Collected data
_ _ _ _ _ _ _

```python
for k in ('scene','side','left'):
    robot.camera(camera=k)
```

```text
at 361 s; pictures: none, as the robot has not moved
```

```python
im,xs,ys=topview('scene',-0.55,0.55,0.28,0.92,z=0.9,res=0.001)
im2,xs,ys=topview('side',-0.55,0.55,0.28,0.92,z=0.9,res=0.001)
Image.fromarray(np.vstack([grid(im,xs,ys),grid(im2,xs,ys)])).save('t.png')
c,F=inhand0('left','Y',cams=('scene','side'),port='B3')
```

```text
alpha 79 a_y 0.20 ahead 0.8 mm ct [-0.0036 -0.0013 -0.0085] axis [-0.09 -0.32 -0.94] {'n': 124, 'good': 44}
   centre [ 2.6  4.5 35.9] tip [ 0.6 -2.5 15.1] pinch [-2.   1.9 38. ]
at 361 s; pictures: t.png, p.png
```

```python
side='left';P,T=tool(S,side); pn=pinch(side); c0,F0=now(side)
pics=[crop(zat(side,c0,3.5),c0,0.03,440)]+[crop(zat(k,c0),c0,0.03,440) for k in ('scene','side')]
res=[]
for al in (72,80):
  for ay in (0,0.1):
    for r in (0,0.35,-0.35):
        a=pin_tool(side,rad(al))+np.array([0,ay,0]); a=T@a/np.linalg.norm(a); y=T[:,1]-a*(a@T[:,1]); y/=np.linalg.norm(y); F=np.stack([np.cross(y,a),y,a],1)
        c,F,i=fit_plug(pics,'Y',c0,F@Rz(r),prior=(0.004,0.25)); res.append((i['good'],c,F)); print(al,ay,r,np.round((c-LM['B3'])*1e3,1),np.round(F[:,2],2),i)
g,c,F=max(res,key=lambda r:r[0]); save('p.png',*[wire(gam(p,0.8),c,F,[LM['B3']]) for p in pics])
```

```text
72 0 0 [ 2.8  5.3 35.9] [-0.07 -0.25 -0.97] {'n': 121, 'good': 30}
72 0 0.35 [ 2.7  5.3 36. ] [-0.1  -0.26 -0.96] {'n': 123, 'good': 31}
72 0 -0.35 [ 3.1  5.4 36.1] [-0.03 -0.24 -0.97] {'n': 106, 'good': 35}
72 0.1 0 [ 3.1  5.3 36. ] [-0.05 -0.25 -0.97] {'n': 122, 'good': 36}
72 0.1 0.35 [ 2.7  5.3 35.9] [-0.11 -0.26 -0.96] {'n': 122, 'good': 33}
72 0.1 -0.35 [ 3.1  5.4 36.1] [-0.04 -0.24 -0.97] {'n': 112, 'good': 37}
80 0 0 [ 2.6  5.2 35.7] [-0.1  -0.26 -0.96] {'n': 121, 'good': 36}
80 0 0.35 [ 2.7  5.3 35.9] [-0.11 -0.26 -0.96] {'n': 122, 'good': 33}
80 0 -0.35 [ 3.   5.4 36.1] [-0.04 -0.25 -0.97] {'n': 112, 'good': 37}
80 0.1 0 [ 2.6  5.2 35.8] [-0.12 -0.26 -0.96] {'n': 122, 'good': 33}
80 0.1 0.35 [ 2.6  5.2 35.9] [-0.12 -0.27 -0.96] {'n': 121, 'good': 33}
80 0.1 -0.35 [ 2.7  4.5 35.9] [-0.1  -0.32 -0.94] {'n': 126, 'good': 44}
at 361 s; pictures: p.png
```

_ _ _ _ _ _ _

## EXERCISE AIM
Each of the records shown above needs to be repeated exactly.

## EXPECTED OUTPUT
```python
for k in ('scene','side','left'):
    robot.camera(camera=k)
```

```text
at 361 s; pictures: none, as the robot has not moved
```

```python
im,xs,ys=topview('scene',-0.55,0.55,0.28,0.92,z=0.9,res=0.001)
im2,xs,ys=topview('side',-0.55,0.55,0.28,0.92,z=0.9,res=0.001)
Image.fromarray(np.vstack([grid(im,xs,ys),grid(im2,xs,ys)])).save('t.png')
c,F=inhand0('left','Y',cams=('scene','side'),port='B3')
```

```text
alpha 79 a_y 0.20 ahead 0.8 mm ct [-0.0036 -0.0013 -0.0085] axis [-0.09 -0.32 -0.94] {'n': 124, 'good': 44}
   centre [ 2.6  4.5 35.9] tip [ 0.6 -2.5 15.1] pinch [-2.   1.9 38. ]
at 361 s; pictures: t.png, p.png
```

```python
side='left';P,T=tool(S,side); pn=pinch(side); c0,F0=now(side)
pics=[crop(zat(side,c0,3.5),c0,0.03,440)]+[crop(zat(k,c0),c0,0.03,440) for k in ('scene','side')]
res=[]
for al in (72,80):
  for ay in (0,0.1):
    for r in (0,0.35,-0.35):
        a=pin_tool(side,rad(al))+np.array([0,ay,0]); a=T@a/np.linalg.norm(a); y=T[:,1]-a*(a@T[:,1]); y/=np.linalg.norm(y); F=np.stack([np.cross(y,a),y,a],1)
        c,F,i=fit_plug(pics,'Y',c0,F@Rz(r),prior=(0.004,0.25)); res.append((i['good'],c,F)); print(al,ay,r,np.round((c-LM['B3'])*1e3,1),np.round(F[:,2],2),i)
g,c,F=max(res,key=lambda r:r[0]); save('p.png',*[wire(gam(p,0.8),c,F,[LM['B3']]) for p in pics])
```

```text
72 0 0 [ 2.8  5.3 35.9] [-0.07 -0.25 -0.97] {'n': 121, 'good': 30}
72 0 0.35 [ 2.7  5.3 36. ] [-0.1  -0.26 -0.96] {'n': 123, 'good': 31}
72 0 -0.35 [ 3.1  5.4 36.1] [-0.03 -0.24 -0.97] {'n': 106, 'good': 35}
72 0.1 0 [ 3.1  5.3 36. ] [-0.05 -0.25 -0.97] {'n': 122, 'good': 36}
72 0.1 0.35 [ 2.7  5.3 35.9] [-0.11 -0.26 -0.96] {'n': 122, 'good': 33}
72 0.1 -0.35 [ 3.1  5.4 36.1] [-0.04 -0.24 -0.97] {'n': 112, 'good': 37}
80 0 0 [ 2.6  5.2 35.7] [-0.1  -0.26 -0.96] {'n': 121, 'good': 36}
80 0 0.35 [ 2.7  5.3 35.9] [-0.11 -0.26 -0.96] {'n': 122, 'good': 33}
80 0 -0.35 [ 3.   5.4 36.1] [-0.04 -0.25 -0.97] {'n': 112, 'good': 37}
80 0.1 0 [ 2.6  5.2 35.8] [-0.12 -0.26 -0.96] {'n': 122, 'good': 33}
80 0.1 0.35 [ 2.6  5.2 35.9] [-0.12 -0.27 -0.96] {'n': 121, 'good': 33}
80 0.1 -0.35 [ 2.7  4.5 35.9] [-0.1  -0.32 -0.94] {'n': 126, 'good': 44}
at 361 s; pictures: p.png
```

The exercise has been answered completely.